BREMA. Rileggendo la questione Brexit (l’uscita con referendum della Gran Bretagna dell’Unione Europea) si ha la netta impressione di una confusa situazione che anziché chiarirsi diventa sempre più oscura. Da un lato un Paese spaccato in due e con Stati come la Scozia che rivendicano di scegliere il proprio destino rimanendo nell’UE, dall’altro lato del tavolo i rappresentanti di un’Europa sempre più disunita e precaria.
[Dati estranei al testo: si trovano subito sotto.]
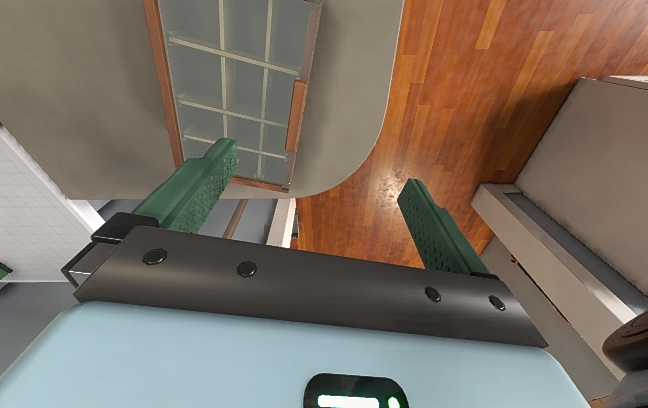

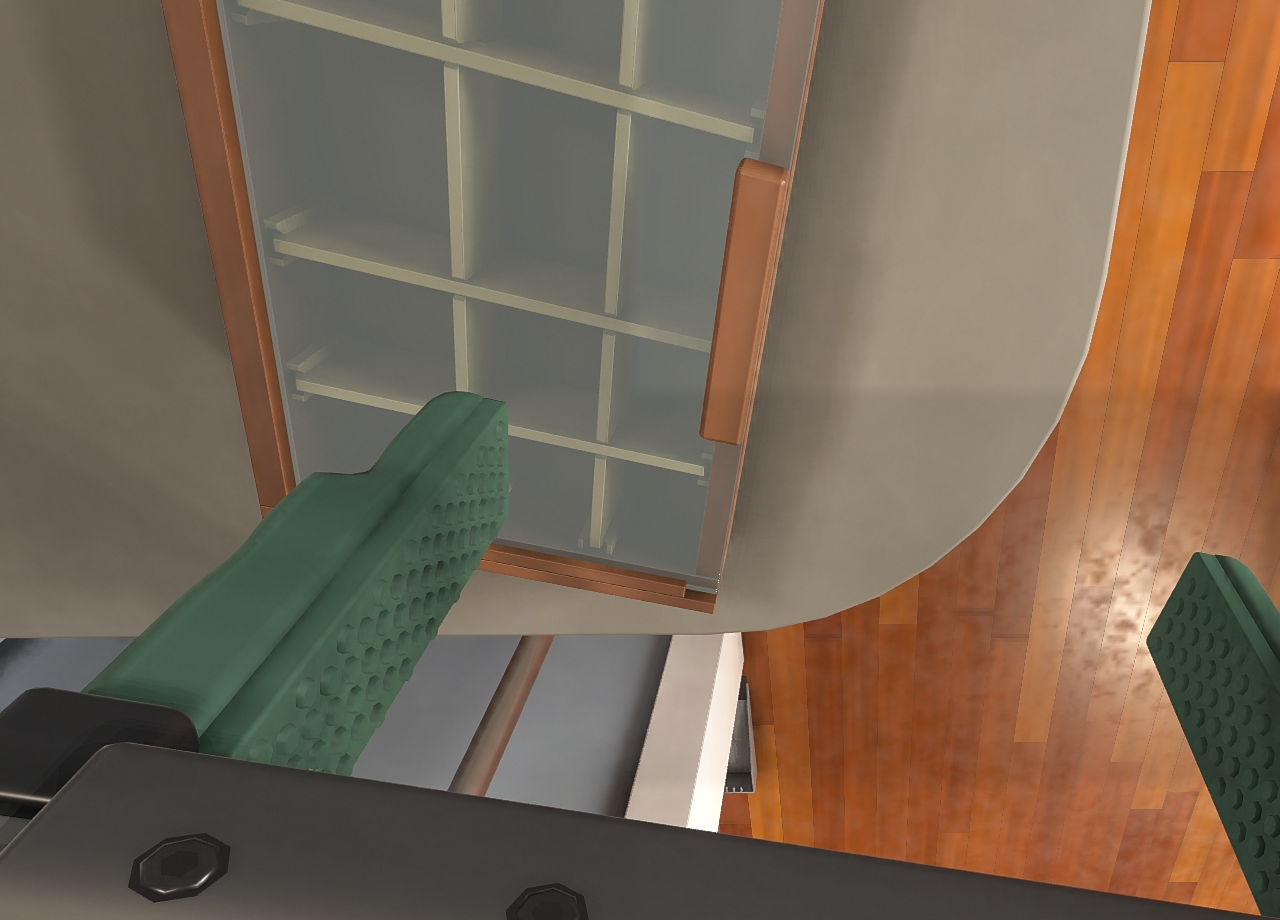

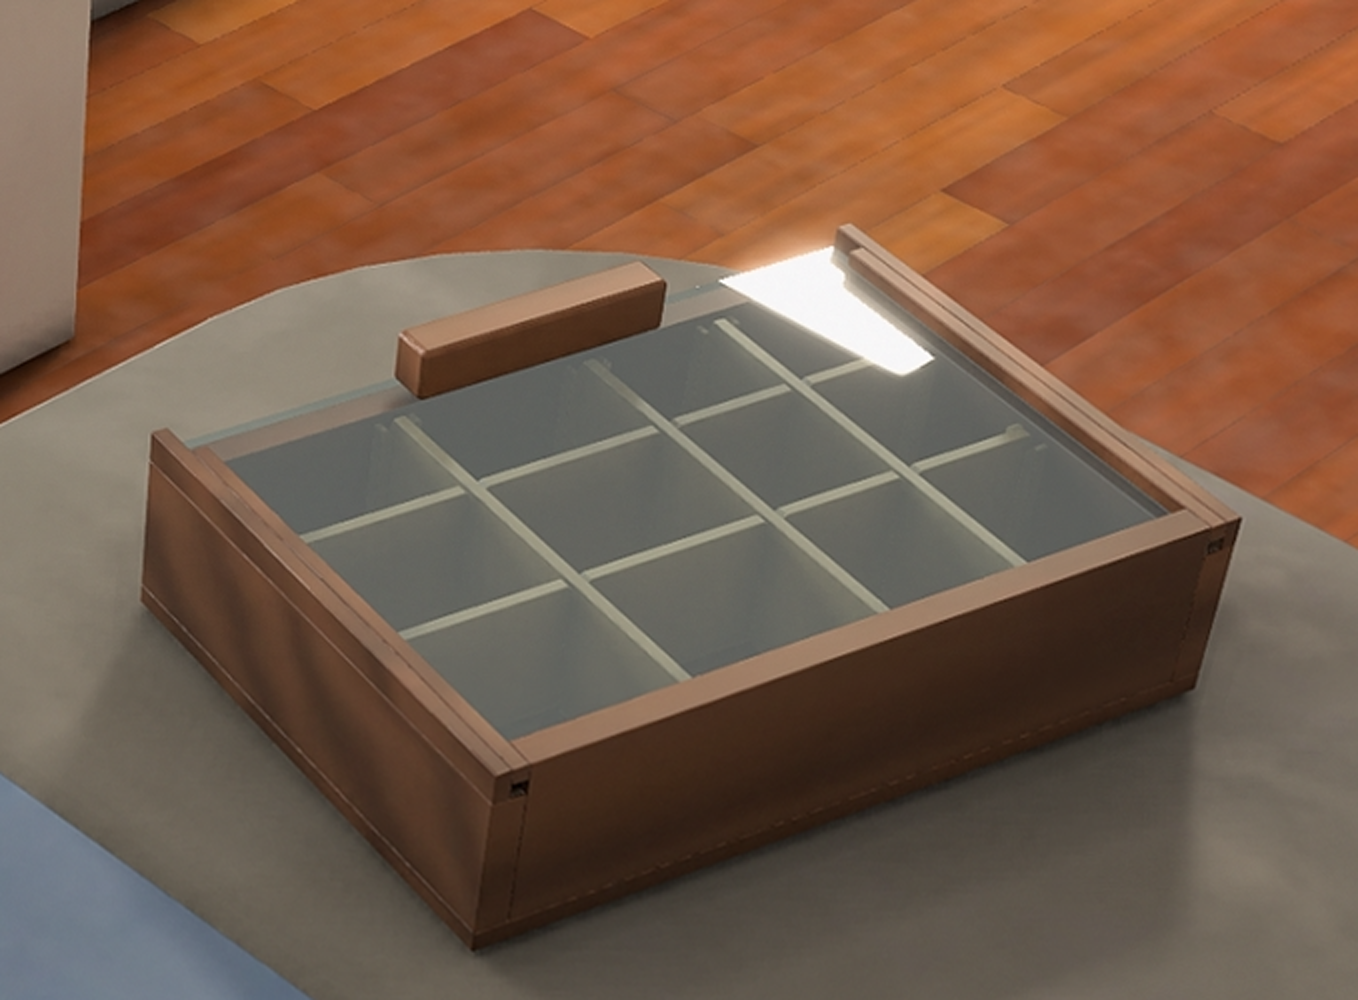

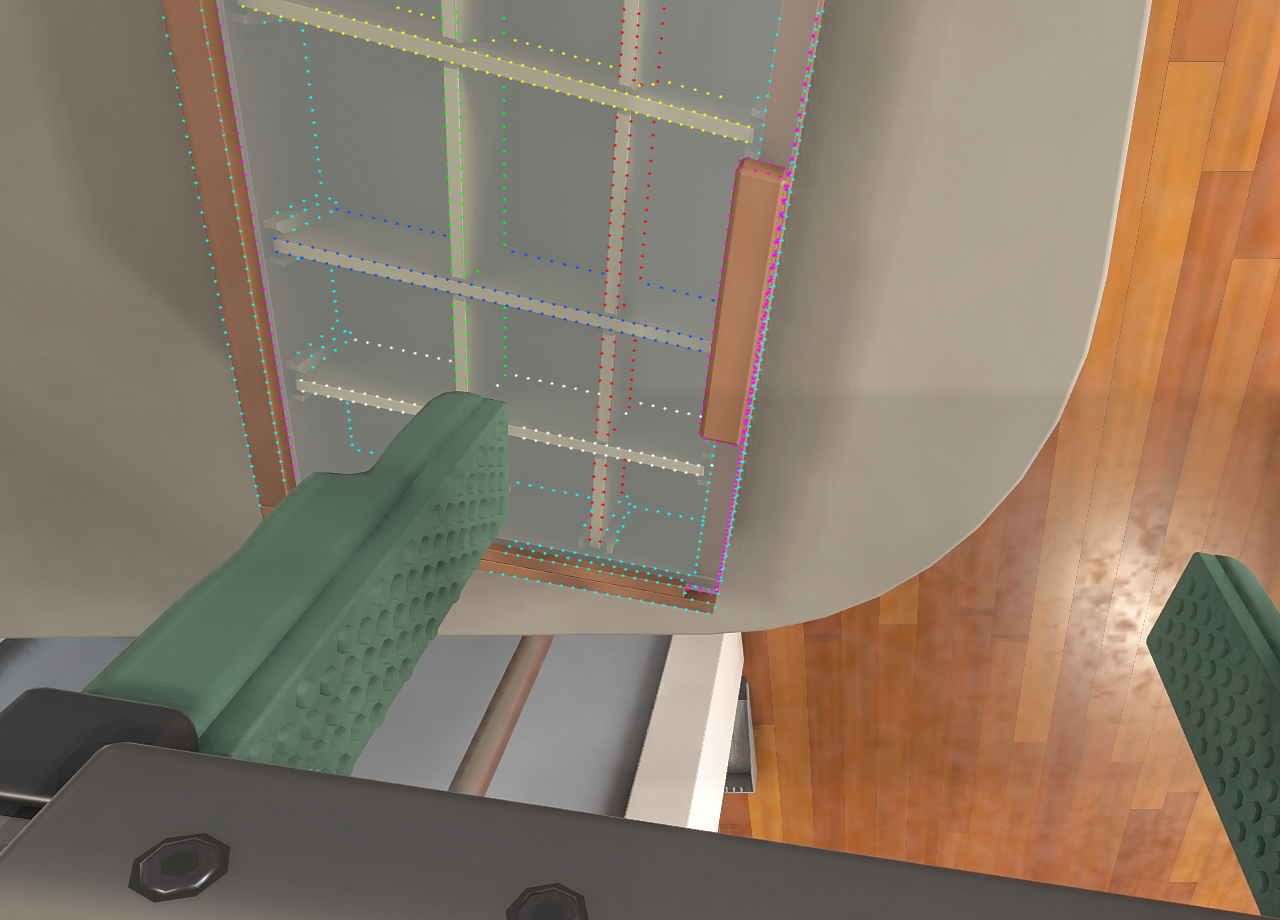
Il ballottaggio per la presidenza della Francia dirà domani se nel bagaglio dell’UE ci sarà o meno un deciso fautore dell’Europa forte, quella sostenuta dalle banche e dalla loro azione finanziaria capitalista e liberista, sporca nel desiderio di avere la moneta forte e l’aggregazione degli Stati verso politiche economiche che favorendo gli Stati forti incrementerà scelte di austerità nei confronti di Stati deboli da sfruttare e magari anche allontanare senza bisogno di referendum per l’uscita.
Il favore verso Macron da parte dei governi tedesco e italiano – il neosegretario del PD poi è un supporter da curva ultras verso il suo amico Macron – sottende la scelta dell’Europa delle banche e della finanza capitalista. Se domani vincesse la Le Pen la situazione per la Francia e per l’Europa cambierebbe, le difficoltà aumenterebbero, ma molti economisti ritengono che si potrebbe arrivare a una discussione più saggia. L’affermazione dell’exit al referendum in Gran Bretagna è inevitabile che abbia aperto una crisi pericolosa, sussiste la possibilità dello sgretolarsi dell’eurozona. Bisogna sottolineare che molti economisti avevano avvertito, nel giugno 2010, ai primi segnali di crisi avviata negli USA un paio d’anni prima, in merito ai pericoli insiti nelle politiche di “austerità” imposte dai Trattati, che avrebbero ulteriormente depresso l’occupazione e i redditi, rendendo ancora più difficili i rimborsi dei debiti, pubblici e privati. Nel novembre 2013 il Financial Times pubblicò il monito degli economisti dove era scritto che, in assenza di una svolta espansiva e di uno sforzo concertato per la ricomposizione dei crescenti squilibri macroeconomici, l’Unione Europea non avrebbe potuto reggere. I processi di divergenza erano già impetuosi tra Paesi che traevano vantaggio dal quadro di regole europee (Germania in testa) e Paesi che invece ne subivano le conseguenze. Abbiamo ancora a che fare con la cecità di economisti liberisti che non pensano neppure di valutare una revisione dei Trattati e un cambiamento in senso espansivo delle politiche fiscali.
Il Regno Unito ha avuto una forte crescita del disavanzo commerciale, così è diventato sempre più dipendente dai capitali stranieri. È una logica conseguenza che la Brexit darà una spinta a tutte le forze politiche anti-euro, anche senza dipendere dalla vittoria in Francia della Le Pen piuttosto che di Macron. Il quadro macroeconomico dell’area euro è sempre più oscuro. La divergenza e la lotta tra Paesi centrali – e qui sì vale considerare la vittoria di Macron sulla Le Pen e la conferma in Germania, nelle elezioni autunnali, della scelta capitalista e liberista, sia che venga riconfermata la Merkel sia che vinca Schults – e Paesi periferici (l’Italia, malgrado ciò che sostiene il Governo, sta qui) diventerà sempre più aspra.